Я приблизился к проему. Вход наискось пересекала доска, которая, судя по всему, упала сверху много лет назад, да так и осталась торчать. Изнутри невероятных размеров пустого пространства доносилось эхо капающей воды и едва слышные царапающие звуки. Я снова снял с пояса фонарик и направил луч на доску и в темноту за ней. На одном конце доски сидела невероятных размеров крыса. Со странным скрипучим звуком она поднялась на задние лапы и оскалила зубы.
От неожиданности я отступил на шаг, но не отвел от крысы луч фонарика. Свет отразился от ее глаз, и они вспыхнули в темноте двумя алыми шариками. Противостояние продолжалось до тех пор, пока крыса, пару раз неторопливо принюхавшись, не развернулась, вразвалочку не подошла к краю доски и не спрыгнула в темноту.
У меня в желудке поднялась кислота, и я отрыгнул, почувствовав привкус пива. Несмотря на холодный воздух, у меня на лбу выступили капельки пота. В голове стало понемногу проясняться. Какого дьявола я тут делаю? Я оглянулся через плечо. Туман стал таким густым, что совершенно скрыл автосалон на другой стороне улицы, хотя прожекторы на крыше все еще слегка проглядывали сквозь дымку.
Позади меня что-то шевельнулось.
Я резко развернулся обратно лицом к фабрике и дверному проему, держа перед собой фонарик в одной руке и дубинку в другой.
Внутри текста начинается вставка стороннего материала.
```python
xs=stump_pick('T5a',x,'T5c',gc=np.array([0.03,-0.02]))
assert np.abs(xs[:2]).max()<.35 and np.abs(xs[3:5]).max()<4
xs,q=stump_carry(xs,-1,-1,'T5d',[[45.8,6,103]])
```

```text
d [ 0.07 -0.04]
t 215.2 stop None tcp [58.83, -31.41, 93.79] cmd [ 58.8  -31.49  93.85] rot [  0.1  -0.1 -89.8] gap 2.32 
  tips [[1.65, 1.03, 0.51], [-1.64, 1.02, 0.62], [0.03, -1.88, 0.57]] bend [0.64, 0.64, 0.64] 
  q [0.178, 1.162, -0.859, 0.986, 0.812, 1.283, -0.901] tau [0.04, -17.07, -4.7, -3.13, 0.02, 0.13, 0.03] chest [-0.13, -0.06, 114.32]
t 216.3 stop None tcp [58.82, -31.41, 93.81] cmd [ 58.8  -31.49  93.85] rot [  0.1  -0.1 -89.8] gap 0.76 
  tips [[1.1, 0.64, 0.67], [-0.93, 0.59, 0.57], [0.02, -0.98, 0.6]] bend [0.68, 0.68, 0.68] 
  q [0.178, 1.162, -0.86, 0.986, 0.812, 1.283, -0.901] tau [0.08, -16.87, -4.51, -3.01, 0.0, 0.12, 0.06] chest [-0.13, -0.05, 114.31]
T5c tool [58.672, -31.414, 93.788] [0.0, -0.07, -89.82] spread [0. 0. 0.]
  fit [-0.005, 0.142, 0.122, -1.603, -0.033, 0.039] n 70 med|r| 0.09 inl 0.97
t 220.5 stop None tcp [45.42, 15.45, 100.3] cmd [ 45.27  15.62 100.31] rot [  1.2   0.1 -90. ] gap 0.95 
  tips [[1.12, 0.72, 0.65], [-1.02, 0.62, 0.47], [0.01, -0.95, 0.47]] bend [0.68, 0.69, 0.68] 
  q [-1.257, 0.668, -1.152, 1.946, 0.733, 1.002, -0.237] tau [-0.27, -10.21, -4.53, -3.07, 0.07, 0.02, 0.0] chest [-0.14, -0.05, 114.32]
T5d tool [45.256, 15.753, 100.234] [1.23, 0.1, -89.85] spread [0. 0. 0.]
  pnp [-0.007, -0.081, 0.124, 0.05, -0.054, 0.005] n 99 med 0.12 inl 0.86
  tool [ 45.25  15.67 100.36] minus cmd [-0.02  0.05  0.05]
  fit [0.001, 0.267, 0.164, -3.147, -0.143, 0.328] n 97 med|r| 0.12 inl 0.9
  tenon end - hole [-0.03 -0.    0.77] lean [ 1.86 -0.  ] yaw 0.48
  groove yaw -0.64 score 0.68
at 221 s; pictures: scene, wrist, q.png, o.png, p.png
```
Прямо за гнилой доской, наполовину скрываясь во мраке, стояла женщина.
Наши взгляды встретились, и я едва приметно кивнул.
Она сделала несколько шагов вглубь здания, затем оглянулась на меня.
Я почувствовал, как двигаюсь вперед, одну за другой перекидываю ноги через доску и пробираюсь сквозь дверной проем, будто больше не управлял собственным телом. Свет в моих руках мигнул и погас. На меня холодным потоком ринулась темнота, и я, чувствуя накатывающий вместе с ней страх, одним отчаянным движением встряхнул фонарик. Свет возвратился, растекся передо мной тусклым озерцом, но когда глаза привыкли к нему, я понял, что женщина пропала.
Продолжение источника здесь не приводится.